MarketPsych uses a linguistic analysis to measure trust by monitoring up to 200,000 conversations per day on social media websites, financial blogs and in chat rooms. An uptick in trust appeared in October but then fell again in November after news of mortgage foreclosure scandals broke, he said. His trust research is an offshoot of behavioral scrutiny more generally, which also uses a linguistic analysis to identify stock-buying opportunities.

Another behavioral finance tool that advisers can use to more effectively deal with clients is "framing," said Robert Seaberg, a managing director and the head of wealth advisory resources at Morgan Stanley Smith Barney. Framing is the way that an investment or any issue is presented to an audience and how its presentation can affect perceptions of it.

Seaberg uses annuities as an example. When dubbed "investments," 75% of people do not want to buy them, but, described as "income," they elicit the opposite effect — 75% want them. An element of the adviser's job is similar to that of a therapist, he said. By framing client conversations in various ways, he said, Morgan Stanley's advisers can conduct their own experiments to see which presentation works better.

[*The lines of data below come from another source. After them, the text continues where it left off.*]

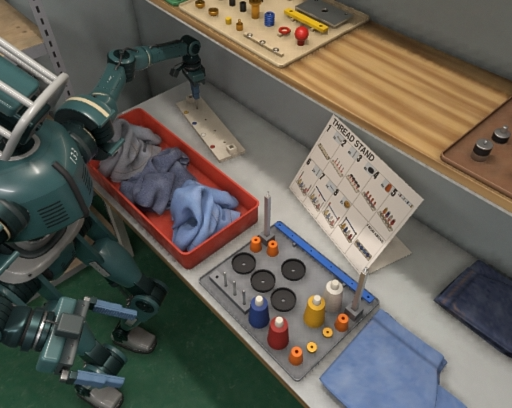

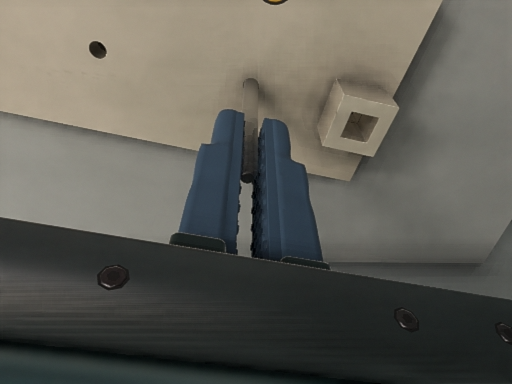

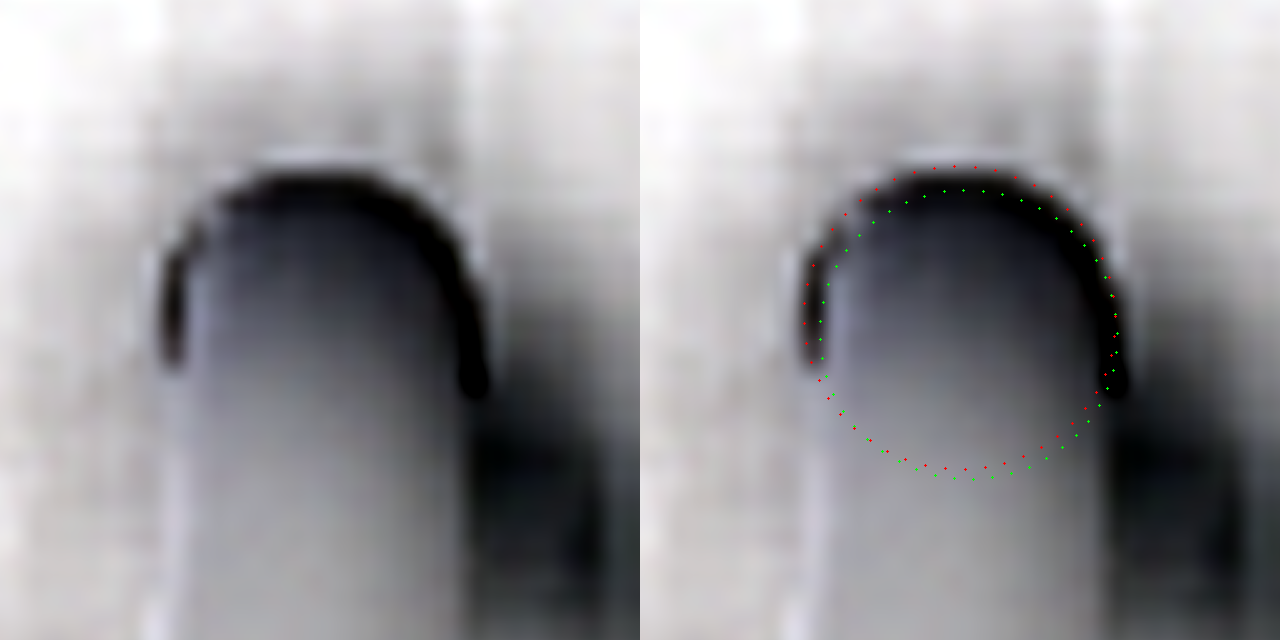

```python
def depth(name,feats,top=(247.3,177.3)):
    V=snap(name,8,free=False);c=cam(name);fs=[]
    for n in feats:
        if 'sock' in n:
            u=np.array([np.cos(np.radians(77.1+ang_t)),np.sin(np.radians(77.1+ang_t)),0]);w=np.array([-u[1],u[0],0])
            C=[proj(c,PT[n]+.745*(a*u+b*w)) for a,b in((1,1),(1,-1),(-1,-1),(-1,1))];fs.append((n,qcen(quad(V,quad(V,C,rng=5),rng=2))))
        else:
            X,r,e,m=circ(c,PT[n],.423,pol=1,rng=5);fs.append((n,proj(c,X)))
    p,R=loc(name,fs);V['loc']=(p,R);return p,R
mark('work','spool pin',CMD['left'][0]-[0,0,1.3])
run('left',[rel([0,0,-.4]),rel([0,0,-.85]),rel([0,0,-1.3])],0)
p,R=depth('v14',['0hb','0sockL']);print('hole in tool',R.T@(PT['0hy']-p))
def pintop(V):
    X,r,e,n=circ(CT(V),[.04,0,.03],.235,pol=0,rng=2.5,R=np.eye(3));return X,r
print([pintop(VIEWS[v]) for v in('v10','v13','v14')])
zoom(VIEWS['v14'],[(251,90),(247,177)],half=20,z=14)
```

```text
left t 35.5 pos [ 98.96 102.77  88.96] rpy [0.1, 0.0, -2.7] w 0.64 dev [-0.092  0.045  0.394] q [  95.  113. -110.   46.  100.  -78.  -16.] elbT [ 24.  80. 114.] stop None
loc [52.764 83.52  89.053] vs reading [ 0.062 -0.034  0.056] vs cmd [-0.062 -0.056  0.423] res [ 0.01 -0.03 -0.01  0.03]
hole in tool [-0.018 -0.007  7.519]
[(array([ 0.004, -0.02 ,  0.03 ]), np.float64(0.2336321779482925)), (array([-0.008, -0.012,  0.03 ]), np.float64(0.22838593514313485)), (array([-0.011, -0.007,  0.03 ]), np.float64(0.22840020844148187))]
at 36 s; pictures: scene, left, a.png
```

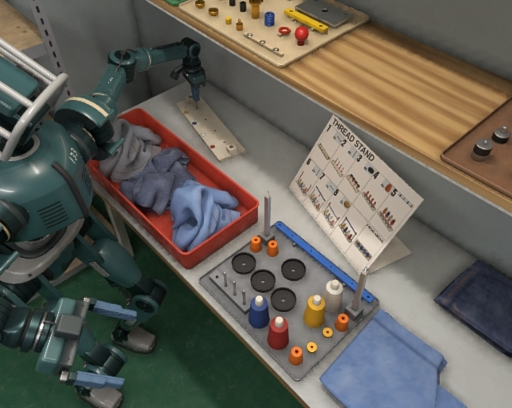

"Human beings are not rational," Seaberg said. "They do things that are irrational, even incompetent, and that affects markets." One example is holding on to losing stocks too long, he said.

Some experts scoff at the notion that behavioral finance is too esoteric to be useful. "I've heard this idea a lot, and I think it's funny," said Dan Ariely, a professor of behavioral economics at Duke University and one of the field's main proselytizers. People naturally use the ideas behind behavioral finance. "Everyone uses psychology, even if they pretend they don't," he said. "Investors naturally think that they know more than other investors," he said, invoking a notion that behavioral science warns against: overconfidence.

Ariely even questioned whether financial institutions have an incentive to delve into behavioral finance and help clients improve decision-making.

Institutions benefit from market opacity, he maintained, because it helps them persuade clients of the value they add.